As you may have heard, Allan “Bud” Selig, the Commissioner of Baseball, has reacted to Jason Giambi’s comments about steroid use in baseball to USA Today last month, by issuing a statement to the press, demanding that Giambi to cooperate with the Mitchell Commission’s investigation into the use of performance-enhancing drugs in baseball, by Thursday, or face discipline. Various outlets report that negotiations for Giambi to appear before former Senator Mitchell are nearly complete.
The various legal and ethical issues involved in this matter are exceedingly complex, and we aren’t a hand-picked mouthpiece for the parties haven’t been blessed with contacts with first-hand knowledge of the negotiations. To provide some insight into the negotiations I’ve turned to the best tool available for these situations, sketch comedy. So, with apologies to the boys at Monty Python…
[The press room, Yankee Stadium. Jason Giambi sits at the podium, once again asked to clarify his previous comments on his use of “that stuff.”]
GIAMBI: …so all I’m saying now is what I said then. All of us — players, ownership, everybody — should have stood up a long time ago and said “We made a mistake.”
REPORTER #1: Jason, why did you use steroids in the first place?
GIAMBI: Maybe one day I’ll be ready to talk about that, but not now.
REPORTER #2: Will you at least tell us which steroids you used?
GIAMBI: I’ve said all I have to say. Geez, guys, I just wanted to get something off my chest. I wasn’t expecting this to turn into some kind of baseball inquisition…
[Dramatic music. Bud Selig, George Mitchell and Bob DuPuy burst into the press room, wearing red ecclesiastical robes.]
SELIG: NOBODY expects the Baseball Inquisition! Our chief weapon is surprise, and press releases. [Pauses, confused.] Er, our two chief weapons are: one, surprise; two, press releases; and cynical manipulation of public opinion. [Looks flustered.] OK, amongst our chief weapons are surprise, press releases, cynical manipulation of public opinion…and an almost fanatical devotion to the almighty dollar. [Looks really flustered now, tries to start again…]

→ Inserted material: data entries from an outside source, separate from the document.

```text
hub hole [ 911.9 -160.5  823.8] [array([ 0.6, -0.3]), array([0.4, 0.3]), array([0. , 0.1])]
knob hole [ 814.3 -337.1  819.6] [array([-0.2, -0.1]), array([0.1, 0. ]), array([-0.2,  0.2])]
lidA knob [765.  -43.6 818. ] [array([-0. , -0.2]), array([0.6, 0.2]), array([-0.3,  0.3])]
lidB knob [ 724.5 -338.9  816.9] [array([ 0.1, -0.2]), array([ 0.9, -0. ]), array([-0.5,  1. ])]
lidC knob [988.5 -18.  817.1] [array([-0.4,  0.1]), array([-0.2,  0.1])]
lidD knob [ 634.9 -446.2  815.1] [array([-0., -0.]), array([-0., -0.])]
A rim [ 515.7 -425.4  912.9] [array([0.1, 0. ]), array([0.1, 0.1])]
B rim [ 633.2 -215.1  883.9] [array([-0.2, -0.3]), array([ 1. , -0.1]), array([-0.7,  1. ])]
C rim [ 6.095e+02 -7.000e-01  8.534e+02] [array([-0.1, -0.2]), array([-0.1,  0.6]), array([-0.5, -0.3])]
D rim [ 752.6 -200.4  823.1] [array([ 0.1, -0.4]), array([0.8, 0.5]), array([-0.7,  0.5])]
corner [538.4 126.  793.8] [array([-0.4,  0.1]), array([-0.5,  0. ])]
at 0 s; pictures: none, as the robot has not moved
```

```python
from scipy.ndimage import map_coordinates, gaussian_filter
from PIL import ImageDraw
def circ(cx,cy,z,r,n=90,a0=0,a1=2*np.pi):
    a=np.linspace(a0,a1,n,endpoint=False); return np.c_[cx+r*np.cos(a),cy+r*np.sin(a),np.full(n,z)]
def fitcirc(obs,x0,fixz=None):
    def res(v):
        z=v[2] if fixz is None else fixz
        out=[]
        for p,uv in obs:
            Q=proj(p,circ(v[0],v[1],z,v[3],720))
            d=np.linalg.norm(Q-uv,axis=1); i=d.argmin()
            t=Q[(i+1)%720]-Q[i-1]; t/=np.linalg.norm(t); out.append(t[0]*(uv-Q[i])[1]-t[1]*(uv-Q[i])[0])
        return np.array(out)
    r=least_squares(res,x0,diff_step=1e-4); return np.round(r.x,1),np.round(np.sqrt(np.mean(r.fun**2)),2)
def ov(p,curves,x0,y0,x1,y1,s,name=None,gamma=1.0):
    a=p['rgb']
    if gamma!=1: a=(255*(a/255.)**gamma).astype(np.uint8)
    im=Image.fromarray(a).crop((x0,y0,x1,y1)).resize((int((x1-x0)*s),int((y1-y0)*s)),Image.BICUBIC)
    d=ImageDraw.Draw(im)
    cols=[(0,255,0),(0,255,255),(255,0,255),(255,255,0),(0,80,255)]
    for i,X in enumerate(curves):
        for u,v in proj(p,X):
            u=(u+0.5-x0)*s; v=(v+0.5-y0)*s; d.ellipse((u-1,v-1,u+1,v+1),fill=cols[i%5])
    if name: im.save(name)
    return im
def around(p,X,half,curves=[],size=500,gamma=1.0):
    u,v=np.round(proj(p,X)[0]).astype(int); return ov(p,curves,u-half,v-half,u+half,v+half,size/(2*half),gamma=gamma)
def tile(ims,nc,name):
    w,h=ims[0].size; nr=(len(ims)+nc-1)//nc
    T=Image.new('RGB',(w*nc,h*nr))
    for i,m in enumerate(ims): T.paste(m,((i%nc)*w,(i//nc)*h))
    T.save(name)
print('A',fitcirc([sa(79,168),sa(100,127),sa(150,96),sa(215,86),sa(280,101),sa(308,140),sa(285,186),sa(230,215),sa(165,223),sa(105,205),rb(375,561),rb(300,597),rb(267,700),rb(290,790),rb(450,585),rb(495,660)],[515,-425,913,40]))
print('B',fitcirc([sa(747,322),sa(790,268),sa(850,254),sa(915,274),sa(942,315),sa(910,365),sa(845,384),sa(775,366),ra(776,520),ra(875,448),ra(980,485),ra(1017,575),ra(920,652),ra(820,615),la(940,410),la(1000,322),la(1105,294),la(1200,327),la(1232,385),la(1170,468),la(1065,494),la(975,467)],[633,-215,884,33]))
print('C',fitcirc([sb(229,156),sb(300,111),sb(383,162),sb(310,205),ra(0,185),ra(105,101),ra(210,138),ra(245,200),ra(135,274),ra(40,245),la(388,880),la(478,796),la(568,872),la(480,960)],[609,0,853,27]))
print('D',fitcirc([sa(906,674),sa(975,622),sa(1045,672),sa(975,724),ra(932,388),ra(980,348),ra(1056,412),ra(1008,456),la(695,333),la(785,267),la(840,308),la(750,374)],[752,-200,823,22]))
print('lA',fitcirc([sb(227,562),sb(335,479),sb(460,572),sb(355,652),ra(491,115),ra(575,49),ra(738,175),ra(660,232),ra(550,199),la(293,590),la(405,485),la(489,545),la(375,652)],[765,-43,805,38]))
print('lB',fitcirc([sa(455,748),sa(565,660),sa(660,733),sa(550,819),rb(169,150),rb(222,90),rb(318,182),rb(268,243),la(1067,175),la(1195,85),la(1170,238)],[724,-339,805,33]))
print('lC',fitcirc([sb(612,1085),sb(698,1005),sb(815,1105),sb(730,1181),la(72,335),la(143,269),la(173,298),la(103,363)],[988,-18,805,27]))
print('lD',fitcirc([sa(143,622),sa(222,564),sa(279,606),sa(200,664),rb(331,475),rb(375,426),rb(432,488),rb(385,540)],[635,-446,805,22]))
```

GIAMBI: [Interrupting] Okay, I think I get it. What do you dudes want?
SELIG: What do we want? Well, obviously, we want you to confess your heresy against baseball, to Cardinal Mitchell here!
[Mitchell dramatically unrolls a scroll and pulls out a quill, posing impressively as if ready to take down every word that Giambi has to say.]
GIAMBI: So, are you like, ready to offer me immunity, like those federal dudes did?
SELIG: Immunity? Ha! HA! [Looks at DuPuy and Mitchell, who finally take the hint and join him in Diabolical Laughter.] Why would you need immunity? After all we’re [pauses a second to pull press release out of his robes.] going “to create an environment so players can feel free to honestly and completely cooperate with this important investigation.”
GIAMBI: Without immunity, what’s to stop some gloryhound prosecutor in Podunk County from bringing criminal charges against me, based on what I tell you, and lockin’ me up? You want me to talk, you gotta get me some immunity, or maybe a presidential pardon or something. I mean, you guys are still tight with the president, right? Oh, and you also gotta assure me that the Yankees won’t be allowed to tear up my contract, ’cause that would really…
SELIG: How dare you raise such mundane concerns to this Inquisition? Your confessing to Cardinal Mitchell is in the Best Interests of Baseball(tm)! Confess, or I shall be forced to discipline you!
[Mitchell resumes his about-to-scribble-on-scroll pose, nodding approvingly.]
GIAMBI: I hear you, but lockup’s a bitch, bro. Anyways, I thought you couldn’t discipline me for refusing to talk. Something about the fifth amendment, and Fergie Jenkins back in ‘80.
SELIG: Are you hiding behind your “constitutional rights”? Confess the heinous sin of heresy, and reject the works of the player’s union, or else!
GIAMBI: Dude, have you been listening to me? Even if you could suspend me, I’m on the DL, and Will Carroll says that my foot might not even be better within 50 games. So what’s the difference? Heck, I can even do a rehab stint during one of your suspensions, like Guillermo Mota did. I don’t understand what you’re trying to accomplish, here.
SELIG: Then we’ll make you understand! Cardinal DuPuy, fetch…the comfy chair!
GIAMBI: Comfy chair?
[DuPuy rolls a plush, floral-patterned chair into the room. Despite all the naysayers who claim that the Mitchell Commission is just a public relations stunt, it’s obvious that they’re deadly serious. Why, if Giambi were to continue to resist talking to Mitchell after his trials in the comfy chair, he could well be subjected to the pillows, or the rack. That’s when you instruct your agent to negotiate terms.]